He had dropped his hand, his eyelids now narrowed to slits. “Whatever you might have heard about me, it was a mistake.” He glanced at me. “Lena now knows the truth.”

Edward lifted an eyebrow. “Convinced her of that, have you?”

“What are you even doing here?” Alejandro’s face hardened. “I don’t recall sending you an invitation.”

Setting his empty glass down on a nearby tray, Edward looked over the ballroom with a small smile. “I have plenty of friends. One was happy to bring me along.”

“Who?”

“The Bulgarian ambassador.” Edward turned back with lifted eyebrows and said mildly, “Surely you’re not going to throw us out and risk an international incident?”

Alejandro looked at a gray-haired, distinguished-looking man across the ballroom, who appeared deep in conversation with someone I recognized from newspaper photos, who’d recently won the Nobel Peace Prize. He turned back with gritted teeth. “What do you want, St. Cyr?”

“I want Lena, since she’s asked for me,” he said softly. He turned to me, holding out his arm. “Shall we go, love?”

I heard a low, almost barbaric growl, and suddenly Alejandro was in front of me, blocking me from Edward’s outstretched arm.

“So it’s like that, is it?” Edward said. “She’s your prisoner?”

“She’s here with me of her own free will.”

“Free will.” Edward’s lips pulled back, revealing white, sharp teeth. “Meaning you probably blackmailed her over that baby. You have no real claim on her.”

“I have every claim.”

“Because she had your child?” He snorted, jerking his chin. “Keep it,” he said derisively. “If I’m the man she wants, I will give her more.”
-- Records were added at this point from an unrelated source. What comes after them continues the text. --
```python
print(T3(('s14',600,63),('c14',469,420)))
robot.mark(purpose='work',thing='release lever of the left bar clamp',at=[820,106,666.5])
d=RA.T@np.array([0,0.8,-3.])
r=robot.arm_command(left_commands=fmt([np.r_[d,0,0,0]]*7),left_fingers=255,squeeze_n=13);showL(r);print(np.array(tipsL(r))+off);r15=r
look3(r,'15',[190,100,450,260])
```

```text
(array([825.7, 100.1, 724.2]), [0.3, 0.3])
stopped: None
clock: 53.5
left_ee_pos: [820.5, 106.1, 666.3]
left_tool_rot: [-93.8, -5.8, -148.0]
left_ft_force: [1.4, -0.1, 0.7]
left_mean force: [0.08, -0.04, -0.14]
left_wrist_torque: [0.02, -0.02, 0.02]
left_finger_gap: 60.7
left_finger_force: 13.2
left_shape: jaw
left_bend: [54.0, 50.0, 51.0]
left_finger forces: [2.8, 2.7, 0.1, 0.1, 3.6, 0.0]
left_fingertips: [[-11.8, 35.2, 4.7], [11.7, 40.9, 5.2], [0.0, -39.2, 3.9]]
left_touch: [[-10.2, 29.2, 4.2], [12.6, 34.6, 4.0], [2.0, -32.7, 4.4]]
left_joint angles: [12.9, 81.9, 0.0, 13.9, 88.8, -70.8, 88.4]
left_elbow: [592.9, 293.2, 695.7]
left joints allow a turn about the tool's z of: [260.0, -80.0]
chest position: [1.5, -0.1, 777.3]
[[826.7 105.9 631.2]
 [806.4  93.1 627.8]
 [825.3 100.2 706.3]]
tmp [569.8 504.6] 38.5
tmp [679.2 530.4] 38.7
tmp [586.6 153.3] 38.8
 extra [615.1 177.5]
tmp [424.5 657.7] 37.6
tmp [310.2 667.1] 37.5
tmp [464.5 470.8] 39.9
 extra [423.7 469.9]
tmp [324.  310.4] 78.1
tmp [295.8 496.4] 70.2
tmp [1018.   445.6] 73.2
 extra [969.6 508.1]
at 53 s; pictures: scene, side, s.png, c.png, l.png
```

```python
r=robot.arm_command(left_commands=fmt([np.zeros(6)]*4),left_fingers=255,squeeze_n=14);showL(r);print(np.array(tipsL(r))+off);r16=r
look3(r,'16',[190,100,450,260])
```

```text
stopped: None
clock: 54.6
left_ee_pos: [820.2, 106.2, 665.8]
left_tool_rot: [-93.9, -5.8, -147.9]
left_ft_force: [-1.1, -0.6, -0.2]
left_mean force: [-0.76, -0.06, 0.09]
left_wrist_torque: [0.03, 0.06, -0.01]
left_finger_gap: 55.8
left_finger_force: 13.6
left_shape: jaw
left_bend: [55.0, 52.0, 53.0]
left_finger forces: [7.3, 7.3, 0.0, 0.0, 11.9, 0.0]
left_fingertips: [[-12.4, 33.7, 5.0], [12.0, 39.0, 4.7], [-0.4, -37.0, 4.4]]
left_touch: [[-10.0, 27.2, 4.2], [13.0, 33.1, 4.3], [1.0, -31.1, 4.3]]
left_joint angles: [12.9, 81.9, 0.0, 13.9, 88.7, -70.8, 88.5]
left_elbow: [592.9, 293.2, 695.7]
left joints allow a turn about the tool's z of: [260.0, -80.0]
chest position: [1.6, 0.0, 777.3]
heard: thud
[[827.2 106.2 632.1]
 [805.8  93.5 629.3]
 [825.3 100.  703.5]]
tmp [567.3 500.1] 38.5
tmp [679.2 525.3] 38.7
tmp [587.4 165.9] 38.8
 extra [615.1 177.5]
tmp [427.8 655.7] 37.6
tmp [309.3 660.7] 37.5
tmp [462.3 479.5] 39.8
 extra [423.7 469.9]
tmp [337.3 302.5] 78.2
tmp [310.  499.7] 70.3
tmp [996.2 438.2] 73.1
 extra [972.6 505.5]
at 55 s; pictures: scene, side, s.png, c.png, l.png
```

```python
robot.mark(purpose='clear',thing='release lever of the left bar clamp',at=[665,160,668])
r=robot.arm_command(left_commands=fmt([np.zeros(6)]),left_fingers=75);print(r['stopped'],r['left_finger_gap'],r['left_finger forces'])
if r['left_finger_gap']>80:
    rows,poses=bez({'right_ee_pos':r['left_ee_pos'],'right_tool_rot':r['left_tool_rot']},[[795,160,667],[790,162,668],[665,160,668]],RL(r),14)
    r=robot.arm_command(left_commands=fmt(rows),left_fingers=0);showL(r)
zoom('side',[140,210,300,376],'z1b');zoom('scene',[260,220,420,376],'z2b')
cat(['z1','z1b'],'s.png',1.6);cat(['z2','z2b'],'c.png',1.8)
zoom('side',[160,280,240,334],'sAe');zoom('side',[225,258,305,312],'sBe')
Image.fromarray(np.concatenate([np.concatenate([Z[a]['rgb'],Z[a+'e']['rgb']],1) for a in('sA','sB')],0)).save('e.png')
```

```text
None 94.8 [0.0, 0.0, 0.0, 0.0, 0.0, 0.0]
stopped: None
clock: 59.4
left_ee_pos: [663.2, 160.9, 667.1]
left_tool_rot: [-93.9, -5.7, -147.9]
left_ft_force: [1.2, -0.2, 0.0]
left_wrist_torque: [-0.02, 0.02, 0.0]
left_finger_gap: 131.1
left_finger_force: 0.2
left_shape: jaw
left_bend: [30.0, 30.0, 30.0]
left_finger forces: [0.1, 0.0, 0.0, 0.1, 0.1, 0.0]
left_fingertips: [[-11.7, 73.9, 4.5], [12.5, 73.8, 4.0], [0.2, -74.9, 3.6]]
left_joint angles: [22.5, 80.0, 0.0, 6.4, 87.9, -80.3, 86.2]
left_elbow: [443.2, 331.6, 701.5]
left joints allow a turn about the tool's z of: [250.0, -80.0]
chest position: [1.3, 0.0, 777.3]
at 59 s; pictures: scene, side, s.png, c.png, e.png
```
I gasped aloud at his cold reference to Miguel. It?

Edward couldn’t have referred to my precious baby as “it.” He couldn’t have implied that he could get me pregnant and replace Miguel in my arms, in my life, as easily as someone might replace a new shoe.

Could he?

The black slash of Alejandro’s eyebrows lowered. Every line of his hard-muscled body was taut, as if he were barely holding back from attack. He reminded me of a lion, or a wolf, coiled to spring, with only a thin veneer of civilized reason holding him in check—but not for much longer.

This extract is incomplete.